Greg Moehring

Chair and Associate Professor
PhD, Purdue University

Office: Edison 243
Tuesday, Thursday, and Friday 8:30 a.m. - 10:30 a.m.

Phone: (732) 263-5350

E-mail: gmoehrin@monmouth.edu

Fall 2012 Courses

• Advanced Inorganic chemistry 
• NMR Spectroscopy

Teaching Interests

• General Chemistry Lecture
• General Chemistry Lab
• NMR Spectroscopy

Biography

It is a pleasure to join the Department of Chemistry, Medical Technology, and Physics at Monmouth University. The department has considerable positive momentum with, among other things, expanding enrollment in our majors and increasing productivity for our faculty and student researchers. I look forward to contributing to that positive momentum.

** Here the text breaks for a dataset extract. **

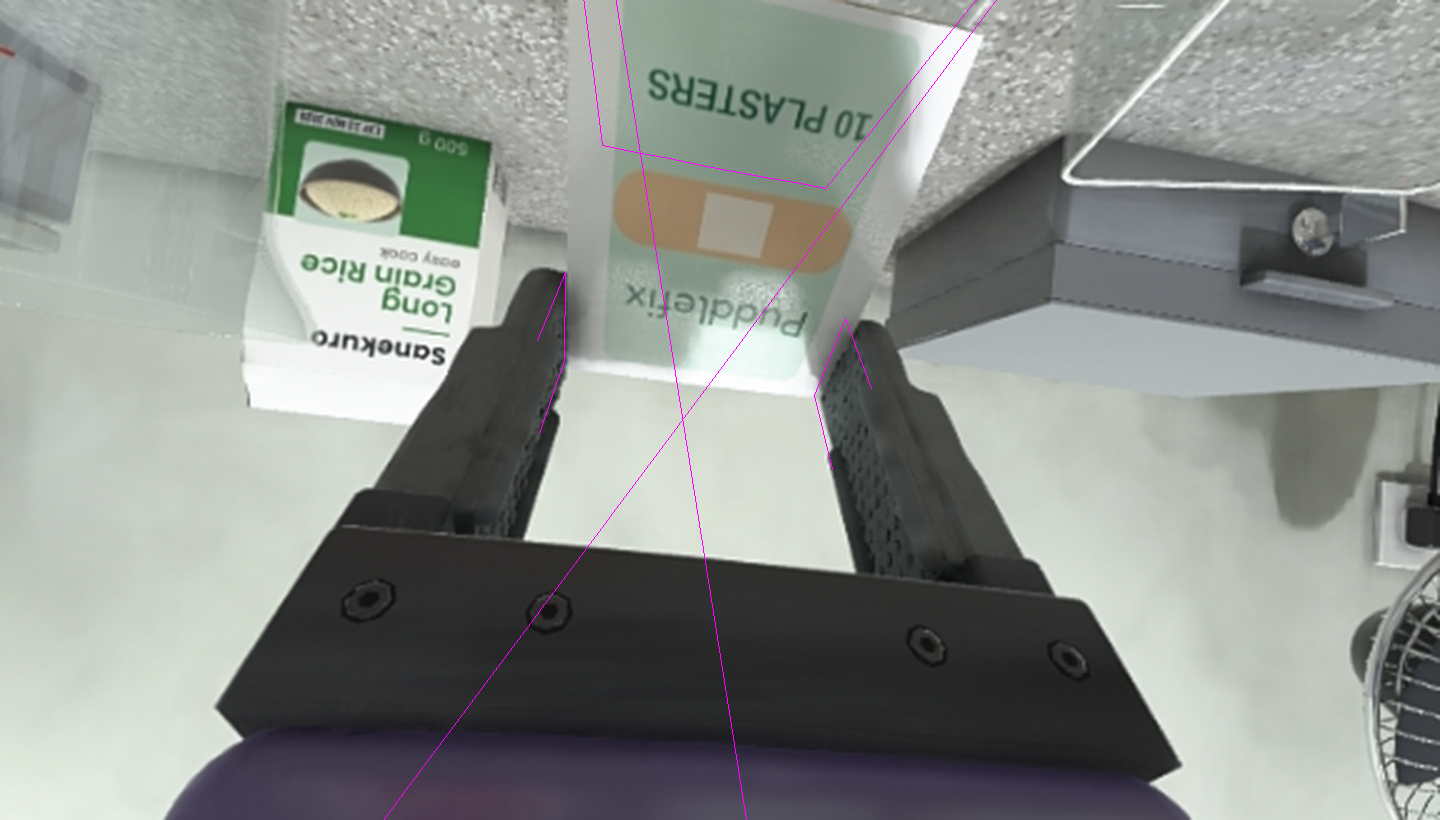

My background is diverse. I grew up in the state of Washington and earned a BS in chemistry from Western Washington University. I earned a PhD in inorganic chemistry from Purdue University, where I worked with Richard Walton on the chemistry of rhenium polyhydride compounds. I did postdoctoral research at the University of British Columbia with Bill Cullen, Brian James, and Mike Fryzuk. My research looked at the selective reduction of prochiral imines into chiral amines at chiral catalyst analogs to Willkinson’s Catalyst.

I've had two stints as a professional chemist. I’ve worked at the Naval Medical Research Institute on a project directed towards the development of an artificial blood substitute. I’ve also worked for DuPont in a titanium dioxide production facility where I provided customer and production support. The bulk of my professional career, however, has been in academics. I taught for one year on the faculty of what was then University of Southwestern Louisiana. I spent sixteen years on the faculty of Governors State University where I also served as acting program coordinator. I left Governors State to accept the chair position in the Chemistry Department at Texas A&M University–Kingsville. I was at Kingsville for five years before coming to Monmouth this year as chair.

Research Interests

My research agenda focuses on the synthesis, physical properties, and applications of rhenium polyhydride compounds. Rhenium polyhydride compounds are typically compounds with a single rhenium metal atom at the center of the compound and four or more hydrogen atoms bound directly to the rhenium atom. Rhenium polyhydride compounds have some historical significance related to the catalytic activation of alkyl C-H bonds. The compound ReH₇(PPh₃)₂ was the first compound known to catalytically activate alkane C-H bonds in homogeneous systems.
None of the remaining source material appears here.